Bahn an die Börse Unendliche Geschichte
29.03.2007, 13:16 UhrLange mag er nicht mehr warten. "2008 können, wollen und müssen wir am Zielbahnhof Kapitalmarkt sein", sagt Bahnchef Hartmut Mehdorn. Mehr Eigenkapital sei für die Deutsche Bahn "geradezu lebensnotwendig" und die Voraussetzungen denkbar günstig. Bei Vorlage der Bilanz 2006 am Donnerstag in Berlin hört sich Mehdorns Lagebeschreibung wie im Vorjahr an: "Bestes Ergebnis in der Geschichte der Bahn": Höchster Umsatz, größter Gewinn und profitabler denn je.
Doch der Manager drängt jetzt intensiver auf eine Entscheidung des Bundestages pro Börsengang. "Das Zeitfenster für einen nachhaltigen Wachstumspfad der DB AG ist denkbar günstig", sagt Mehdorn und Skepsis schwingt mit, wenn er sagt: "Wir glauben, dass bis zum Herbst das Gesetz verabschiedet sein kann." Der Börsengang sei im zweiten Quartal 2008 "realistisch und machbar". Tatsächlich gibt es bis heute lediglich eine Grundsatzvereinbarung der großen Koalition. Ein zwischen den Ministerien abgestimmter Gesetzentwurf der Bundesregierung lässt noch immer auf sich warten.
Als genügten die wirtschaftlichen Argumente nicht, trommelt Mehdorn nun auch für seine Bahn als Schrittmacher des Klimaschutzes. "Wirklich grüne Mobilität gibt es nur auf der Schiene." Sie sei "der mit Abstand effizienteste Verkehrsträger und drei- bis vier Mal klimafreundlicher als Straßen- und Luftverkehr". Seit 1990 habe die Bahn als einer der größten Energieverbraucher der Republik ihren Kohlendioxid-Ausstoß um 25 Prozent gesenkt und plane nochmals ein Minus von 20 Prozent bis zum Jahr 2020.
Umweltverbände, die Globalisierungskritiker von Attac und die Gewerkschaft ver.di, vereint im Bündnis "Bahn für Alle", halten das für Augenwischerei. Vor dem Berliner Hotel, in dem Mehdorn und Finanzvorstand Diethelm Sack die Zahlen präsentieren, demonstrieren einige ihrer Mitglieder gegen den Börsengang. Ihre Gegenrechnung: Das Ziel der Bahnreform von 1994, den Anteil der Schiene am Gütertransport zu erhöhen, sei verfehlt worden. "Immer mehr Lkw brettern über Deutschlands Straßen." Und ziehe man die Zuschüsse des Staates für Schienennetz und Nahverkehr ab, so werde "aus dem angeblich dicken Plus 2006 ein dickes Minus", sagt Jürgen Mumme von Robin Wood.

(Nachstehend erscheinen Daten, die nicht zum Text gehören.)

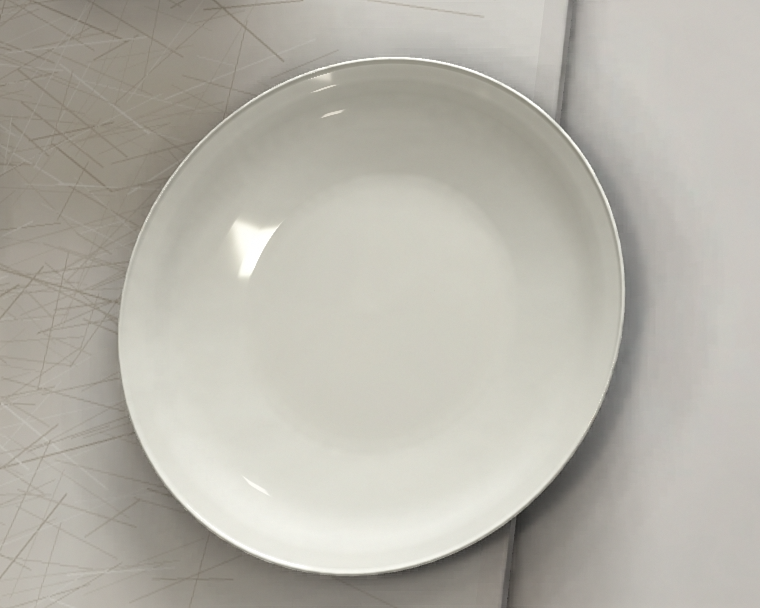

In Vorbereitung der Teilprivatisierung sei zudem das Schienennetz vernachlässigt worden.
Mehdorn weist diesen Vorwurf strikt zurück. Auf einem maroden Netz wäre es wohl kaum möglich gewesen, im Personen- und Güterverkehr 2006 neue Bestmarken zu erreichen, sagt er. Der Bahnchef will den Konzern zu einem Gewinner der Globalisierung machen und von den weltweit wachsenden Warenströmen profitieren lassen. Deshalb soll das Logistikgeschäft, das schon jetzt 57 Prozent des Umsatzes ausmacht, mit dem Geld von Aktionären ausgebaut werden.
Die Chancen, dass der 64 Jahre alte Mehdorn die Erstnotierung der Bahn AG noch als Konzernchef auf dem Frankfurter Bösenparkett erlebt, stehen nicht schlecht. Kürzlich sickerte durch, dass sein Vertrag, der im Mai 2008 ausläuft, um zwei Jahre verlängert werden soll. Am Donnerstag sagte Mehdorn nur, das Thema sei Sache des Aufsichtsrats, aber: "Ich bin gespannt, was dabei raus kommt." Nach der nächsten Sitzung des Kontrollgremiums am 27. Juni dürfte klar sein, ob es für ihn heißt: Rente erst mit 67.